The audible alert network complies with a federal law requiring immediate notice of an imminent threat. The law is a response to the 2007 Virginia Tech massacre in Blacksburg, Va., the deadliest peacetime shooting by a single gunman in U.S. history, on or off-campus. Many public universities across the country, and most CSU campuses, have either installed or are installing such systems to comply with the congressional mandate.

The new system supplements Humboldt State’s dedicated emergency alert Web page, cell phone text messaging, announcements on KHSU-FM 90.5, updates at 707/826-INFO and emergency alert sandwich boards set up temporarily at various points around campus.

“The Web page is always the best source for emergency information, but behavioral research shows that a multi-layered system is essential,” University Police Chief Thomas Dewey said. “It takes multiple warnings—say a fire alarm, the smell of smoke, plus someone yelling ‘fire!’—to alter most people’s behavior. That’s why, for example, we’re including strobe lights, so that drivers arriving on campus have a confirming signal when they get out of their cars and hear the alert tone.”

Dewey said the purpose of the varied alerts is “to create a university culture in which people automatically go to the Web for details immediately after receiving a text message, hearing the alert sound or voice message, or seeing a strobe.”

Depending on grant funding, phase two of the loudspeaker project will add four buildings and interior alert systems. One interior system, for example, will piggyback on the fire alarm network in the Kinesiology and Athletics Building.

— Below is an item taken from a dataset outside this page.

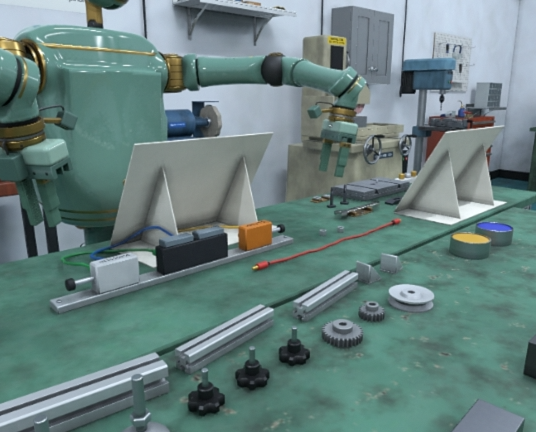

Also this fall, HSU has started a new online workshop called Emergency Management Orientation that introduces new university employees to preparedness plans and procedures. The interactive program is broken into four segments that the user can start and stop at will. Each segment begins with a video vignette hosted by Dewey and other emergency personnel, who set the stage for the concise training information that follows. Dewey is joined by HSU emergency coordinator Jan Marnell and members of the Arcata Fire Protection District.

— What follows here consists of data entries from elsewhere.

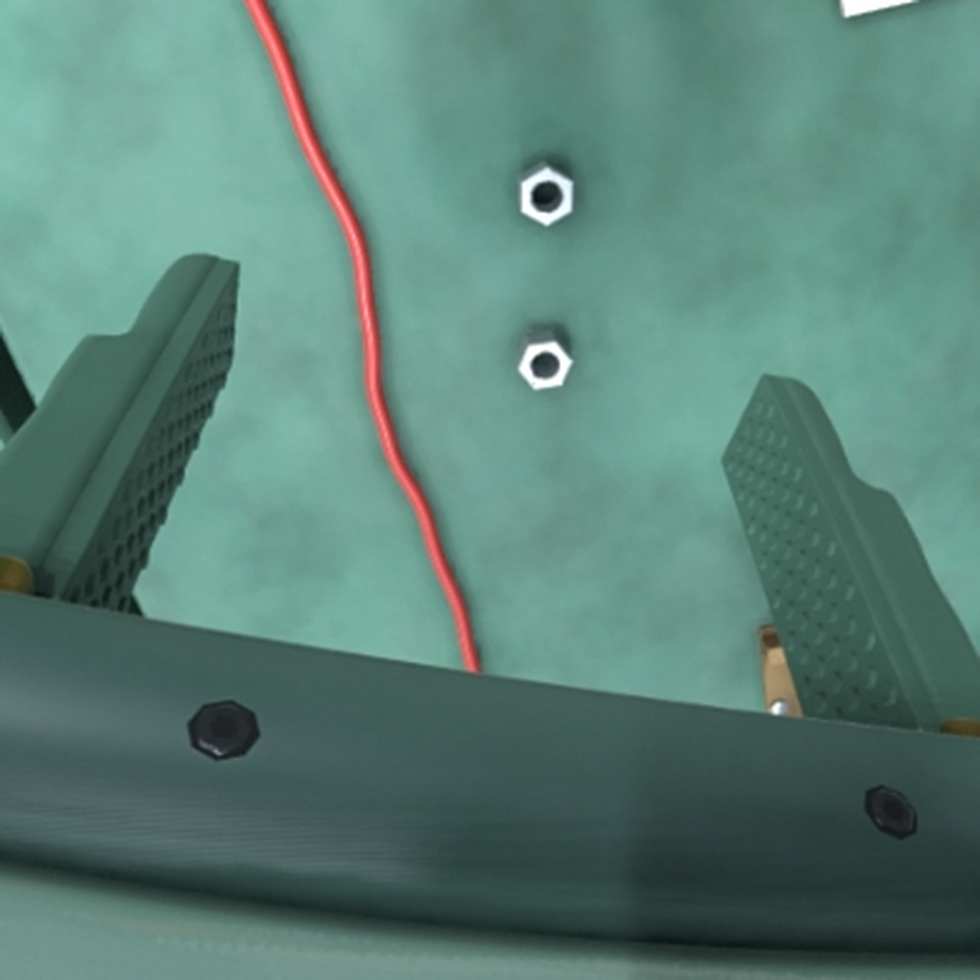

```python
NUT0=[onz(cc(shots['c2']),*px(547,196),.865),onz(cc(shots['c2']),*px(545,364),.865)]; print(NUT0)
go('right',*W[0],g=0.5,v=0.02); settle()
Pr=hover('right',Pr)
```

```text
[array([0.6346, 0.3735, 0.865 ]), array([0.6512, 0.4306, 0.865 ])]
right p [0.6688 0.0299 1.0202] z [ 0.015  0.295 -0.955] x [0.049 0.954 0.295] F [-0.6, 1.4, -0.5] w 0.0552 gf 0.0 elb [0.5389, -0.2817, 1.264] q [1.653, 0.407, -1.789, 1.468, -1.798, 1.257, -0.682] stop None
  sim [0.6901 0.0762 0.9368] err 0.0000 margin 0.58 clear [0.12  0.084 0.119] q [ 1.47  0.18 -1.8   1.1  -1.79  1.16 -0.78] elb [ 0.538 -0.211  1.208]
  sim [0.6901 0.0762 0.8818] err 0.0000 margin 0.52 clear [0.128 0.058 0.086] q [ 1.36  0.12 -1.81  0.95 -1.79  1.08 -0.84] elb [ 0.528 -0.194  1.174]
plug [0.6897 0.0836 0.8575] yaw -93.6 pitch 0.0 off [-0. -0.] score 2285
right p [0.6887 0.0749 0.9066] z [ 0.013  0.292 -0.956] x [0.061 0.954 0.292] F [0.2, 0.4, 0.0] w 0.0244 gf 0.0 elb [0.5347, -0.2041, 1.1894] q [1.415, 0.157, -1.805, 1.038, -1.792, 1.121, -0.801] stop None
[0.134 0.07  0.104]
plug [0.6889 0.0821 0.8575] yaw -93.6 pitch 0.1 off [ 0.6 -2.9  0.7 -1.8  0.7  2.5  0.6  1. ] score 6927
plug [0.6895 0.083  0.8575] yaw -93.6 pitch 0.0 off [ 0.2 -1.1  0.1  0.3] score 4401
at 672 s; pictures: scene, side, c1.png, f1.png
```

“Because the program was created and produced on the HSU campus, it has an engaging local feel, but it also conveys important standardized concepts that have been adopted across California and the nation,” Dewey said.

The online workshop, which helps the campus meet CSU training mandates, is posted at http://training.humboldt.edu.

Learning Technologist Colby Smart, the program’s designer, said the orientation is designed to be as interactive and convenient as possible. “We’ve made the program a distillation of important emergency information, an introductory course consisting of the essentials,” Smart said.